From the archives: comedy giants

19 December 2018

As classic Christmas television season fast approaches, we delve into the Barclays archives at the comedy legends that have lent their names to Barclays advertising campaigns over the years, from Dudley Moore and Peter Cook in the 1970s and 80s to Rowan Atkinson as a prototype ‘Johnny English’ in the 1990s. Here are our top picks. 

Dudley Moore as a punk

In the first wave of Barclaycard TV adverts, the strategy was two-pronged: go for glamour, with globetrotting sophisticate Alan Whicker – or go for laughs, with Dudley Moore.

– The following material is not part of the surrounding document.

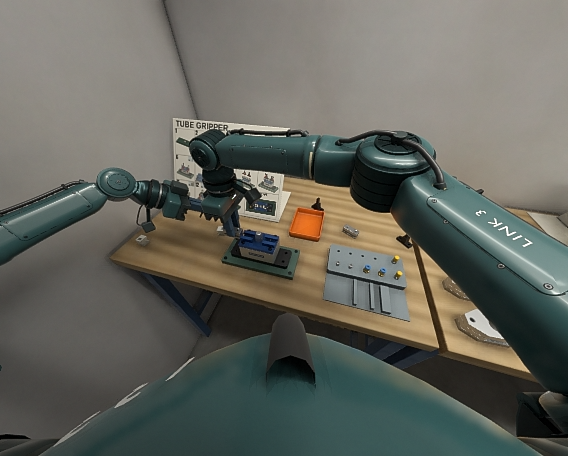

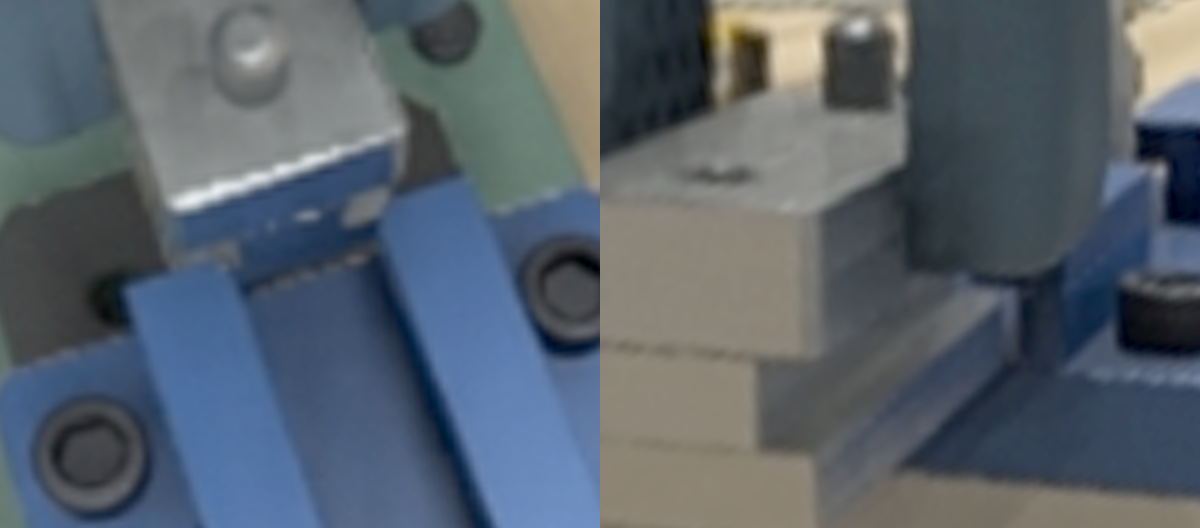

A fixture on British television as half of a double act with Peter Cook, by the late 1970s Moore was also a Hollywood star. He returned to Britain for a series of Barclaycard adverts in which he repeatedly failed to pay for goods – petrol, a car battery and, in one unlikely scenario, a bag of punk rock records – by foolishly not carrying a Barclaycard.


Dudley Moore dressed as a punk

Peter Sellers and Peter Cook

In 1980, Barclays turned to Peter Sellers to advertise the benefits of its current, savings and student accounts. The adverts have the sad distinction of being the final filmed work of the Inspector Clouseau actor and former Goon (whose colleagues Harry Secombe and Spike Milligan had previously fronted Barclays radio adverts), as Sellers died shortly after the campaign was launched. With the films quickly pulled, the student campaign was reshot, starring another British comedy legend, Moore’s erstwhile partner Peter Cook.

Arthur Lowe and Ian Lavender

In the much-loved sitcom Dad’s Army, actor Arthur Lowe played Captain George Mainwaring, platoon commander of the Home Guard and, in his civilian life, bank manager. Who better to play an outgoing bank manager (Mr Mainwaring) advising his replacement (Ian Lavender’s hapless character, Private Pike – now grey of hair) on the benefits to his customers of a Barclays deposit account!

Rowan Atkinson

Probably the best known and loved of all Barclaycard commercials, the long-running and award-winning series starring Rowan Atkinson as a character not a million miles away from his subsequent movie persona Johnny English, began in 1990 and ran until 1997. The Blackadder and Mr. Bean actor starred as Richard Latham, a spoof spy who was rather more shaken than stirred.

“By using humour, we’ve managed to capture the imagination of the British public,” said Barclaycard’s advertising manager at the time, and the moral of the adverts tended to be that however much Latham messed up – setting carpets on fire in Cairo, getting thrown into Spanish jails, dealing with snakebites in the Outback – his biggest mistake would be to forget that Barclaycard was “more than just a credit card”.

Jennifer Aniston and Samuel L. Jackson … and Jennifer Saunders

In the early 2000s, with the economy on the up and double-figure interest rates no longer on offer, Barclaycard’s advertising ambitions took a new turn. Although British comedy legend Jennifer Saunders starred in one campaign, the focus shifted across the Atlantic to Hollywood, with several commercials featuring one of the world’s most in-demand comic actresses, Jennifer Aniston, as well as Hollywood star Samuel L. Jackson fronting a series helmed by legendary ad-director Jonathan Glazer.

Stephen Mangan and Julian Rhind-Tutt

In 2007, Barclaycard looked to two more comic actors playing thinly-veiled versions of their sitcom characters. Laid-back smoothie Julian Rhind-Tutt, and irritating, accident-prone Stephen Mangan had perfected their roles on cult British television favourite Green Wing, and, for the campaign, travelled the world in a long-running series, getting into scrapes from which only Barclaycard could rescue them.

Advertising trailblazers

In the 1960s, although desperate to express their individuality and advertise on TV, British banks were tied by a ‘gentleman's agreement’ to only issue joint statements related to banking policy. In 1966, Barclays was able to work around the agreement by advertising Barclaycard – a subsidiary company product – in Scotland, for customers of the British Linen Bank, another Barclays subsidiary company. This ingenious work-around ushered in a golden period of advertising for the bank, which from the beginning has attracted big names from the world of British comedy and Hollywood.